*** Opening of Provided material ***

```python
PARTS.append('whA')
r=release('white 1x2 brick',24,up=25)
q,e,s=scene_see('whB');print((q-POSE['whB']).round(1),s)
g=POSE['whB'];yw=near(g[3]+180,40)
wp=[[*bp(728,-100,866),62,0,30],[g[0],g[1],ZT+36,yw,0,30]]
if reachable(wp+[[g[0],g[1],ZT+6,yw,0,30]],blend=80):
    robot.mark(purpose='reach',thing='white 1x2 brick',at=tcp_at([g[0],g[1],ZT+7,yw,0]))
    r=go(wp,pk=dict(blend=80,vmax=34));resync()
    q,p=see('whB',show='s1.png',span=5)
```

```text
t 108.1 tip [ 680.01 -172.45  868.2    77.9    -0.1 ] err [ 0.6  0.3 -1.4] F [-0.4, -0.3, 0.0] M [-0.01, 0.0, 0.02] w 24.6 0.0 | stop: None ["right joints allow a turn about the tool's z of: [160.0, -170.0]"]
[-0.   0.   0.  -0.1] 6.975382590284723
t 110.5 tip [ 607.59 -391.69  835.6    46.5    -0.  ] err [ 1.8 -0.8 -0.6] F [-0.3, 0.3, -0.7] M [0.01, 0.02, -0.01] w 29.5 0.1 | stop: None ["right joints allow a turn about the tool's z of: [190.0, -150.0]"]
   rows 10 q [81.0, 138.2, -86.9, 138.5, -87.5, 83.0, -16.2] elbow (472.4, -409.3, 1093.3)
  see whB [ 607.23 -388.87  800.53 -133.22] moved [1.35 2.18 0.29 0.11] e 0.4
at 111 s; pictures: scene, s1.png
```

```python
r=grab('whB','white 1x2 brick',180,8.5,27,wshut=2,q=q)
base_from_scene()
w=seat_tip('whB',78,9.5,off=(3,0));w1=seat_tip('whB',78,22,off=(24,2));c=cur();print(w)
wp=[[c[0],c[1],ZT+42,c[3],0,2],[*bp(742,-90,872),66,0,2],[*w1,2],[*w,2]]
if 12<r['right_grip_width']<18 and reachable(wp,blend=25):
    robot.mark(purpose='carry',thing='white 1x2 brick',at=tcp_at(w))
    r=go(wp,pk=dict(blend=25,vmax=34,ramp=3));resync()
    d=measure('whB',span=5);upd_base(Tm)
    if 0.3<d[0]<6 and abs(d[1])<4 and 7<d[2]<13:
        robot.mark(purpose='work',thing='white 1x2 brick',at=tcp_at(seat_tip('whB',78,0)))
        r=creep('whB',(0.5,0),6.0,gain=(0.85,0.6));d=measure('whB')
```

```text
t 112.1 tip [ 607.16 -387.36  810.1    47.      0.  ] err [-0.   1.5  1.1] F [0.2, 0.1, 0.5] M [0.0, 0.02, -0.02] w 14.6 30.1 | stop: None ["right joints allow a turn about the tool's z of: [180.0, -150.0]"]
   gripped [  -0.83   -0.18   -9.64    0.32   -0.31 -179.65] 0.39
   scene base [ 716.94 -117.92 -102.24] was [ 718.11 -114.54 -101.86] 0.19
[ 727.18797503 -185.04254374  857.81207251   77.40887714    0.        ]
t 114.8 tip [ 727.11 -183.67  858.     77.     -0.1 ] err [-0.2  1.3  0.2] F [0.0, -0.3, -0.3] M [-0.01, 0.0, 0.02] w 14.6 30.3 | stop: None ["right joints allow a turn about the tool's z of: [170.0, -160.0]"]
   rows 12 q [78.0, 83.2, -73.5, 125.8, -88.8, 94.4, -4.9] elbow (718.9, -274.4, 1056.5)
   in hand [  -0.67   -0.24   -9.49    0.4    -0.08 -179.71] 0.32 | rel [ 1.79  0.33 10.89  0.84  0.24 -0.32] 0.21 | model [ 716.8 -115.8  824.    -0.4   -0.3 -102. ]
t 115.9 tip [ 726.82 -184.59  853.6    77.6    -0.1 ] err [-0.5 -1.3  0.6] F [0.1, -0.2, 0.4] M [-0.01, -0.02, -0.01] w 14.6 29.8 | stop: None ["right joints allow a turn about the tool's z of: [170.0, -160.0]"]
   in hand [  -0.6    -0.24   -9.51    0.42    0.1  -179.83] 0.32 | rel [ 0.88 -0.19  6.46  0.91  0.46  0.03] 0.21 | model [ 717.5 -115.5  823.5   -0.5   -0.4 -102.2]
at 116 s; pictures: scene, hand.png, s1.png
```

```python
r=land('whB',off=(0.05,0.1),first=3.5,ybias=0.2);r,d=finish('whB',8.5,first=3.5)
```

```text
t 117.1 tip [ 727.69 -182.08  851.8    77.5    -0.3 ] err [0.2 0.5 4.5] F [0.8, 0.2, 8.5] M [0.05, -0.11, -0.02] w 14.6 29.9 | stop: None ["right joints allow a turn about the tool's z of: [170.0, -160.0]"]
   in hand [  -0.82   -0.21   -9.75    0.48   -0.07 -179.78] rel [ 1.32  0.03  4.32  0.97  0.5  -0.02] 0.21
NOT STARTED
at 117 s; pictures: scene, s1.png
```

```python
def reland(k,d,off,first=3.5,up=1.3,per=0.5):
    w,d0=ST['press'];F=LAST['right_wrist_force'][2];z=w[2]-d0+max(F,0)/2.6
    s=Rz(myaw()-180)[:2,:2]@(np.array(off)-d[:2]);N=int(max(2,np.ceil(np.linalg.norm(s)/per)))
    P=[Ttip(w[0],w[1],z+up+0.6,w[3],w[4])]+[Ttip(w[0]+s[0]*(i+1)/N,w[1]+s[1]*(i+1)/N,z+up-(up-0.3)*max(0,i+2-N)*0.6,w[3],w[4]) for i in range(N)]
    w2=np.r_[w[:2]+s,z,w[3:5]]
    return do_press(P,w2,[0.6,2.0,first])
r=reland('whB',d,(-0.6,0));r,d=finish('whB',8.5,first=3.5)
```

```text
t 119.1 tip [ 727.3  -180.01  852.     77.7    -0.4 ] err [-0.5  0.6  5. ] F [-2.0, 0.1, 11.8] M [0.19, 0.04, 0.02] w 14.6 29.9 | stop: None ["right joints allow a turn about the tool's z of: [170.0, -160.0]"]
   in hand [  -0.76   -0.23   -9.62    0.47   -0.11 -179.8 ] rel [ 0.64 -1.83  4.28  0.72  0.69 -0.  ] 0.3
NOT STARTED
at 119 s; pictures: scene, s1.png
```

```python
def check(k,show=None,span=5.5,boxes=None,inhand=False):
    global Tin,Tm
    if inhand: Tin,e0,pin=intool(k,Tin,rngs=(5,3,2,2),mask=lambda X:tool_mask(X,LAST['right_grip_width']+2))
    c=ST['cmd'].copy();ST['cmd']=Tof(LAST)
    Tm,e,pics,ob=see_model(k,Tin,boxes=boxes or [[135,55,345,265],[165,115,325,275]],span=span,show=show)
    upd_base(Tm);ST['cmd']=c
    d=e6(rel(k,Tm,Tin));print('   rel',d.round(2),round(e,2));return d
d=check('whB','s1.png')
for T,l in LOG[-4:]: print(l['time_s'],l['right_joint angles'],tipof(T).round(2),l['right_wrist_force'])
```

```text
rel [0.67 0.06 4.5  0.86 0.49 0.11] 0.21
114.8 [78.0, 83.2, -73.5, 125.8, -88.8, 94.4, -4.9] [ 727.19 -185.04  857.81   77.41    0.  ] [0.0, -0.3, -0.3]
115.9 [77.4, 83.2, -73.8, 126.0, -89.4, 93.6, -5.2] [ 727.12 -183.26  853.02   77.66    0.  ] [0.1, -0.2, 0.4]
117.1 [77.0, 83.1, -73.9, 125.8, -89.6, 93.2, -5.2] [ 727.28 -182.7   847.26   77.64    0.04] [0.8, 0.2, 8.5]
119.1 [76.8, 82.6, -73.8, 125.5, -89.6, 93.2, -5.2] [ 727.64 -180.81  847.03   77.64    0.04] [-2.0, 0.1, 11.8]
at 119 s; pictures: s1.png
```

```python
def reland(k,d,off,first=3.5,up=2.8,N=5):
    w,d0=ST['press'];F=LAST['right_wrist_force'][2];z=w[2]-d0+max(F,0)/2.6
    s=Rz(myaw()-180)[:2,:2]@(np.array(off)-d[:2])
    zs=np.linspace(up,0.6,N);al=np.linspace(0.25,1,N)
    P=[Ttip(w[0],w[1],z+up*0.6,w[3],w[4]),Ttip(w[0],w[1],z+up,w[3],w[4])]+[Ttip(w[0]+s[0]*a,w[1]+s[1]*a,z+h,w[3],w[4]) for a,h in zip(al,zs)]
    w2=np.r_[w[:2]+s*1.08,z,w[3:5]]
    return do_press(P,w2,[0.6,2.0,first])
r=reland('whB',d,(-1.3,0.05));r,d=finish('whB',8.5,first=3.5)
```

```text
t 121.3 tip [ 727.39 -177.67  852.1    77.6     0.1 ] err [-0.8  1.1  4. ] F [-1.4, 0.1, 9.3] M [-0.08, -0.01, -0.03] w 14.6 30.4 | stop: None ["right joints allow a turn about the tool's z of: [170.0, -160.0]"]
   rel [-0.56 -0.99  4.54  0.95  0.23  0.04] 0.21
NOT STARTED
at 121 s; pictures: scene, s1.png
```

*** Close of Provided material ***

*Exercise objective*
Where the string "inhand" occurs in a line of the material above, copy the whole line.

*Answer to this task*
def check(k,show=None,span=5.5,boxes=None,inhand=False):
    if inhand: Tin,e0,pin=intool(k,Tin,rngs=(5,3,2,2),mask=lambda X:tool_mask(X,LAST['right_grip_width']+2))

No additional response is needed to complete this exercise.